4.3. The Influencing Factors of Heterogeneity and the Effects on Reservoir Properties and Seepage Ability

The content of organic matter and mineral composition are the main factors affecting the types and structures of micro–nanopores and fractures in shale [68]. With the increase in organic matter content and thermal evolution degree, the heterogeneity of fractures, mesopores, and micropores decreases, while the heterogeneity of macropores increases. The shales with a high organic matter content usually develop in the deep depression zones of the basin, with less tectonic activities and a stable sedimentary environment. The shale laminae developed in this environment are relatively straight, and the fractures are mainly composed of lamellation fractures with fewer structural fractures. The lamellation fractures are relatively straight, and the width of the fractures in each position is roughly the same. The structure between the bedding fractures is relatively similar. Owing to the low thermal evolution of organic matter in this study area, the volume shrinkage of organic matter in this stage mainly leads to the formation of larger shrinkage cracks between organic matter and the mineral matrix, while organic matter pores with smaller pore sizes are not yet developed or less developed. Therefore, with the increase in the degree of thermal evolution of organic matter, the heterogeneity of macropores increases, while the heterogeneity of mesopores and micropores decreases (Figure 15).
An increase in feldspars and quartzes will increase the brittleness of shale, which is conducive to the formation of structural fractures, and increase the complexity of fractures (Figure 16(a1)). There is less development of lamellation fractures in shale with high carbonate mineral content, and only a few structural fractures can be observed in core and thin-section photos. The development degree of fractures is relatively low. Clay minerals can increase the toughness of shale, inhibit the development of structural fractures, and block existing fractures, increasing the complexity of fractures (Figure 16(c1)). A higher felsic mineral content is conducive to the development of interparticle pores with larger pore sizes. A change in the carbonate mineral content mainly affects the development of interparticle pores in the mesopore size range. The content of feldspar, quartz, and carbonate minerals increased, and the main control macropores and mesoporous pores showed homogenization characteristics (Figure 16(a2,b3)). This phenomenon confirms that the pore morphology of interparticle pores is regular and the pore structure is relatively uniform. The micropores developed in the shale of Dongying Sag are mainly intercrystalline pores of several nanometers to tens of nanometers between clay minerals.
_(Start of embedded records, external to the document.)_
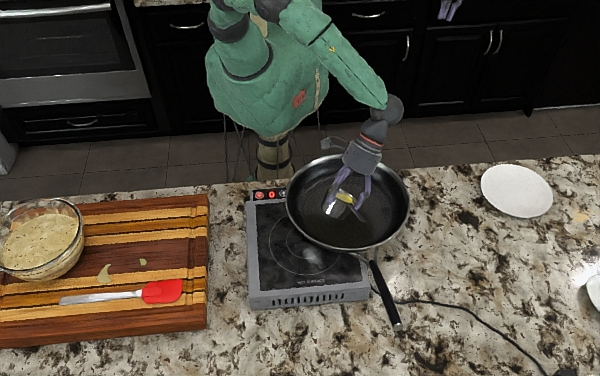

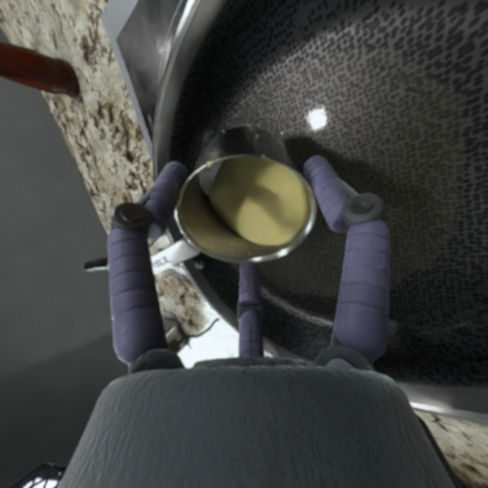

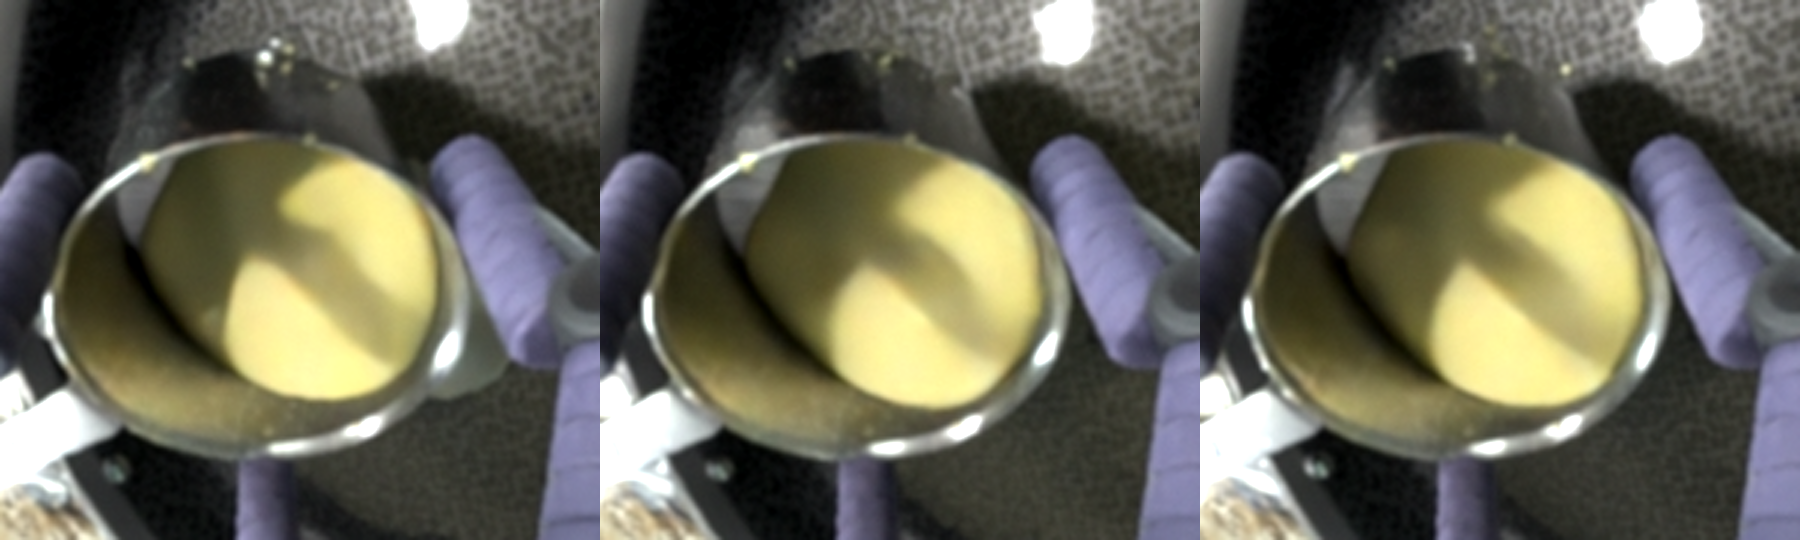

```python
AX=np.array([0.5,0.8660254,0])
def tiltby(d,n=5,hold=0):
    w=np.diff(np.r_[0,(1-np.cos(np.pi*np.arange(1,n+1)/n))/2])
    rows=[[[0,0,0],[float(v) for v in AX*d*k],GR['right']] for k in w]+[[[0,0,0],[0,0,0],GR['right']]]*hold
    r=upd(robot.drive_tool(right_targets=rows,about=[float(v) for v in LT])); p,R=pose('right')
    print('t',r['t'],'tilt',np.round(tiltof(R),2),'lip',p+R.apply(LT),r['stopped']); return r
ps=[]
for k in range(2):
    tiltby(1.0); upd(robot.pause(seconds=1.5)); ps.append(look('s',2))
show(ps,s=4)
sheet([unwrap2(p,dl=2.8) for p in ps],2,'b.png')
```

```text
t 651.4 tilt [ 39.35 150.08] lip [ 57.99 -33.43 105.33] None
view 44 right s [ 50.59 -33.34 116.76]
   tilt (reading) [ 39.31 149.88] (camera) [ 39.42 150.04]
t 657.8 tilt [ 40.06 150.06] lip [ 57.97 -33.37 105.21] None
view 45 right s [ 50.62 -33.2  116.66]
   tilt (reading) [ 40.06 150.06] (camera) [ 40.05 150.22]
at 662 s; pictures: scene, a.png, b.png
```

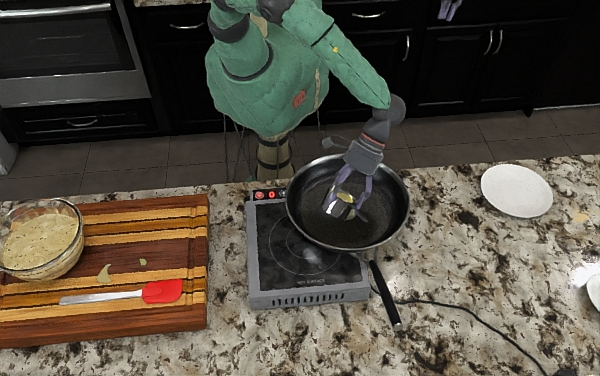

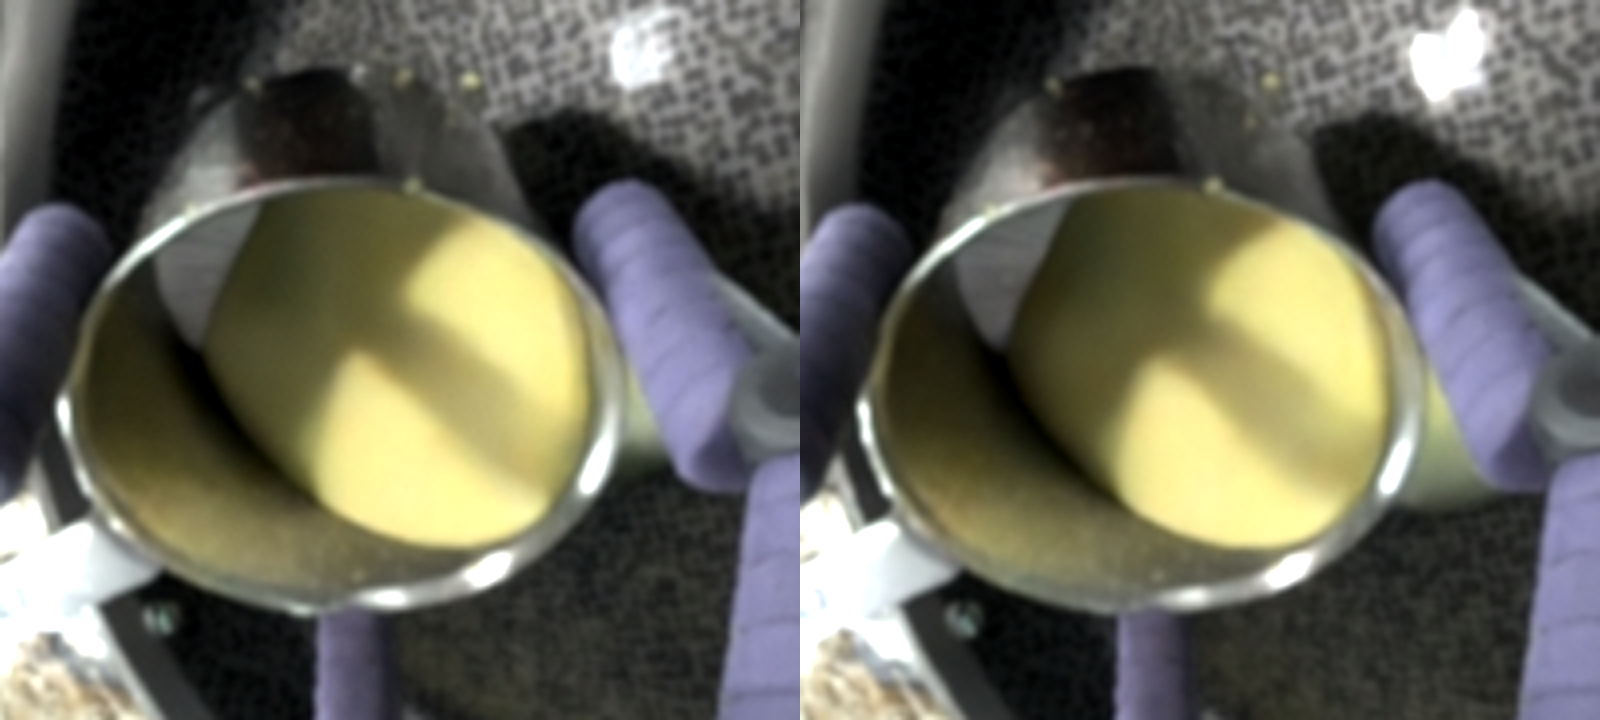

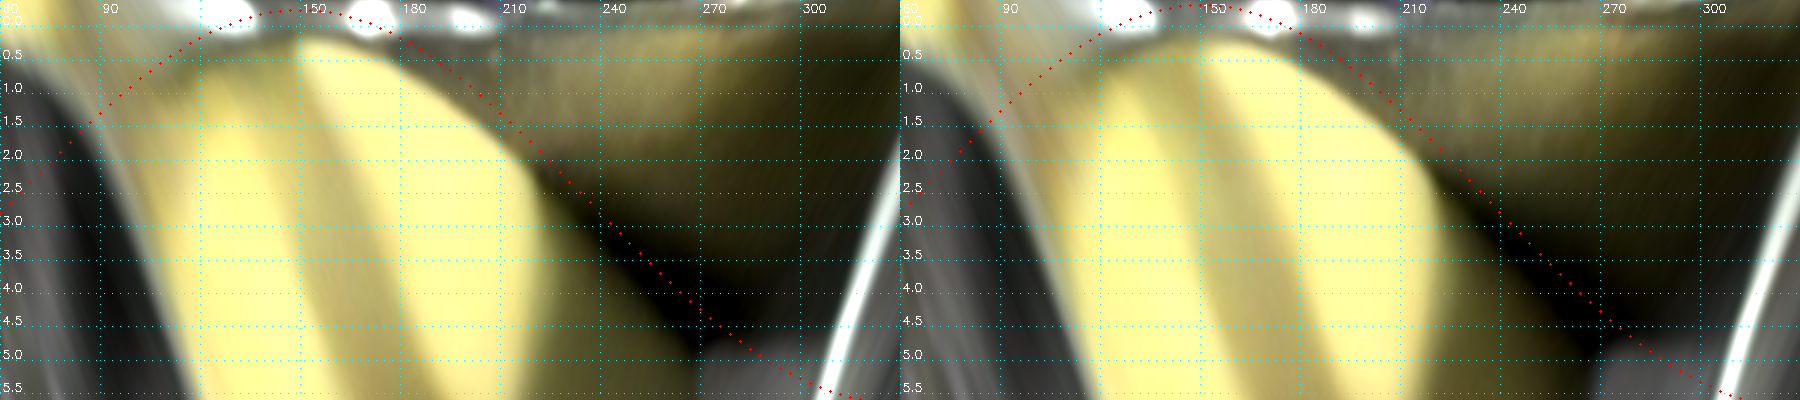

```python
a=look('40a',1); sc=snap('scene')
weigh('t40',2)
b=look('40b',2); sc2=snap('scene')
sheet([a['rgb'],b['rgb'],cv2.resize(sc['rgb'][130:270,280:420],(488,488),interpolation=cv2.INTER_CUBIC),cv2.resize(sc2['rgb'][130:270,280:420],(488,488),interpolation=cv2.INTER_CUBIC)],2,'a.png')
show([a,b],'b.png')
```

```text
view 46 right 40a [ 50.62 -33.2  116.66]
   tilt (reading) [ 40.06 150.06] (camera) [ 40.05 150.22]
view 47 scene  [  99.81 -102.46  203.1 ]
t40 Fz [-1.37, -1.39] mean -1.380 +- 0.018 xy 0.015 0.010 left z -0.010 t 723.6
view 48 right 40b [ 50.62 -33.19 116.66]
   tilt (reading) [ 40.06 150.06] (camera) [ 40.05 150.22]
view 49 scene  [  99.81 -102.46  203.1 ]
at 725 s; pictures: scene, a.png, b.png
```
These pores are usually in the form of a closed plate or narrow slit at one end, with a single pore type and low heterogeneity (Figure 16(c4)).
The heterogeneity of pores and fractures directly affects the permeability of shale. An increase in the heterogeneity of fractures and macropores will increase the permeability of the sample (Figure 17a,b). The heterogeneity of mesopores and micropores is not conducive to the seepage of hydrocarbons, and the influence of mesopores is more significant (Figure 17c,d). Although fractures and macropores promote the permeability of shale, they need to be connected with mesopores and micropores. Mesopores and micropores play a decisive role in the flow of oil and gas in shale. The nitrogen adsorption and MICP tests indicate that the pore volume of micropores mainly composed of intercrystalline pores between clay minerals is small, but these micropores occupy the vast majority of the specific surface area of the shale reservoir space, which mainly affects the adsorption of hydrocarbons and has a relatively small impact on the seepage of hydrocarbons. Combined with the previous discussion on the factors affecting the heterogeneity of the pore and fracture system, this paper ultimately points out that the shale with low felsic minerals, low clay minerals, high carbonate minerals, and a high thermal evolution degree is the dominant lithofacies of shale oil accumulation and migration.

5. Conclusions

Through MICP and nitrogen adsorption, combined with fractal theory, this paper researched the heterogeneity of the micro–nanopore and fracture system of lacustrine shales with a complex lamina structure in Dongying Sag. The authors draw the following conclusions:
(1) The laminated shale mainly develops interparticle pores between carbonate minerals, intercrystalline pores in pyrite, intercrystalline pores between clay minerals, and lamellation fractures. Layered shale develops interparticle pores between carbonate minerals, intercrystalline pores between clay minerals, intragranular dissolution pores in feldspar, and structural fractures.
(2) The lacustrine shales with a complex lamina structure have fractal characteristics among four zones, representing the heterogeneity of fractures, macropores, mesopores, and micropores. The overall heterogeneity of the pore and fracture system is strong. The characteristics of laminated shale are relatively homogeneous in fractures with strong heterogeneity in mesopores and moderate heterogeneity in micropores. Meanwhile, in layered shale, the characteristics are strong heterogeneity in fractures, homogeneous in mesopores, and moderate heterogeneity in micropores.
(3) Organic matter and mineral composition are the main factors affecting heterogeneity. An increase in the TOC and the degree of thermal evolution will increase the heterogeneity of macropores. Macropores and mesopores are mainly composed of interparticle pores between felsic minerals and carbonate minerals, and macropores and mesopores tend to be homogeneous with the increase in felsic and carbonate minerals. An increase in clay mineral content will promote the formation of slit or plate-like intercrystalline pores, making the pore structure simple.
(4) The heterogeneity of mesopores plays a decisive role in the flow of shale oil. Shale oil in laminated shale with high carbonate minerals and a high thermal evolution degree has strong mobility.

Author Contributions

Conceptualization, S.L. and J.Q.; Methodology, S.L. and J.Q.; Validation, Y.L. and X.L.; Formal Analysis, J.Q.; Resources, J.Z.; Data Curation, S.L.; Writing—Original Draft, S.L.; Writing—Review and Editing, S.L. and J.Q.; Visualization, S.L., C.L., Y.L., Z.K. and X.L.; Supervision, J.Q. and J.Z.; Funding Acquisition, J.Z. All authors have read and agreed to the published version of the manuscript.

Funding

This research was funded by the National Natural Science Foundation of China, grant number 41972147; the Young Scientists Fund of the National Natural Science Foundation of China, grant number 42302144; the Fundamental Research Funds for the Central Universities, grant number 2462023BJRC012.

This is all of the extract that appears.